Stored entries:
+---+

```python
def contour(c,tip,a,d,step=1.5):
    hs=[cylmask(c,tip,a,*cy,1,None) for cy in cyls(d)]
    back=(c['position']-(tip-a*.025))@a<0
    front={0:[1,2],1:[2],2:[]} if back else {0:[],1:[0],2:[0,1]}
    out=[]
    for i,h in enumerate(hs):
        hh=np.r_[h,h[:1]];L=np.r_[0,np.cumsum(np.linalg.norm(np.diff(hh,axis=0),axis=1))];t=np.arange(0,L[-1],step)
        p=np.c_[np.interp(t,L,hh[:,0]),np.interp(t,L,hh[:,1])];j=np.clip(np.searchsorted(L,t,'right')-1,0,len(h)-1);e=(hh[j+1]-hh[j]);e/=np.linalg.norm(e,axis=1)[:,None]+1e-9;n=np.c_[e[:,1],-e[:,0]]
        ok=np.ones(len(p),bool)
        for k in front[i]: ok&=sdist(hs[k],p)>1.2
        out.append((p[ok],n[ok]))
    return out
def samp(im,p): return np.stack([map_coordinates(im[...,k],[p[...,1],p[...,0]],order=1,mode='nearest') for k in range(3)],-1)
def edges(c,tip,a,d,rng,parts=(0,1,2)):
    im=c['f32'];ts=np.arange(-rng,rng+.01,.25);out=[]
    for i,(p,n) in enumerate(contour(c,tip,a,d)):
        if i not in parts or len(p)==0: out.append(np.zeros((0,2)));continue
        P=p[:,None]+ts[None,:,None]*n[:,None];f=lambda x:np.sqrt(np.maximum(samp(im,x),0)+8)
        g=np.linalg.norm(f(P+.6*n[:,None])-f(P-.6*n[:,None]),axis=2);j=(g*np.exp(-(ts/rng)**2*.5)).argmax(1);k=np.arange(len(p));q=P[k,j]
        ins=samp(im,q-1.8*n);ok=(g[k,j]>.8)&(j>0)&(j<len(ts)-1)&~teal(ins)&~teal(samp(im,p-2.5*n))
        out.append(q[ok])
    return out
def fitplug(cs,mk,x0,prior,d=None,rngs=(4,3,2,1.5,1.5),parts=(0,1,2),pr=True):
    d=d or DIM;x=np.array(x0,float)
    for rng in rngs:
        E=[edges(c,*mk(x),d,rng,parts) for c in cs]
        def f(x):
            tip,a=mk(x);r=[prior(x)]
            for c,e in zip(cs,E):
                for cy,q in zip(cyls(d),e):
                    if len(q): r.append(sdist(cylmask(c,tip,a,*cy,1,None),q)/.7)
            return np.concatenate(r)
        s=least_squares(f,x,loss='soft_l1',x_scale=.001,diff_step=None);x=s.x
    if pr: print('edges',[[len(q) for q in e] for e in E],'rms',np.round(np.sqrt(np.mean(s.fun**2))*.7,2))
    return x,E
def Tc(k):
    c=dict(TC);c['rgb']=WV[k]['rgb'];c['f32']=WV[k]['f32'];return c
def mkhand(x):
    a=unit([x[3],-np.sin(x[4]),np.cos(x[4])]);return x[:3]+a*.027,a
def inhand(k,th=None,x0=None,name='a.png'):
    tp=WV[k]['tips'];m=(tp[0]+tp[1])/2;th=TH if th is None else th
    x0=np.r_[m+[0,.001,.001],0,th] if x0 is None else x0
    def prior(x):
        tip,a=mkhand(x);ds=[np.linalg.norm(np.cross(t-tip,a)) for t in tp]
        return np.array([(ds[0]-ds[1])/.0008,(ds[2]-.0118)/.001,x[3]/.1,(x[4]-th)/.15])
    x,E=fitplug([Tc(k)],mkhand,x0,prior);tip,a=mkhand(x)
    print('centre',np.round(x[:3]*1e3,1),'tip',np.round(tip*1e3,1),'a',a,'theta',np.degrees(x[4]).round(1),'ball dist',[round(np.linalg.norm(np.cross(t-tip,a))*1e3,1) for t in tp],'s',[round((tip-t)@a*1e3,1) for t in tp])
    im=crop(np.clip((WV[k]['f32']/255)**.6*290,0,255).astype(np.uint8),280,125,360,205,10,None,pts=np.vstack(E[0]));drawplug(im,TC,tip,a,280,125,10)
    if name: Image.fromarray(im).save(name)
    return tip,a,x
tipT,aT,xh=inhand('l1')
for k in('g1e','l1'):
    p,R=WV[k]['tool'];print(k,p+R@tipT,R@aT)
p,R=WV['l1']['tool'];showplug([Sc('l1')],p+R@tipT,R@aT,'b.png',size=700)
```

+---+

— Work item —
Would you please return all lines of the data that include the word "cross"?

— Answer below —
        tip,a=mkhand(x);ds=[np.linalg.norm(np.cross(t-tip,a)) for t in tp]
    print('centre',np.round(x[:3]*1e3,1),'tip',np.round(tip*1e3,1),'a',a,'theta',np.degrees(x[4]).round(1),'ball dist',[round(np.linalg.norm(np.cross(t-tip,a))*1e3,1) for t in tp],'s',[round((tip-t)@a*1e3,1) for t in tp])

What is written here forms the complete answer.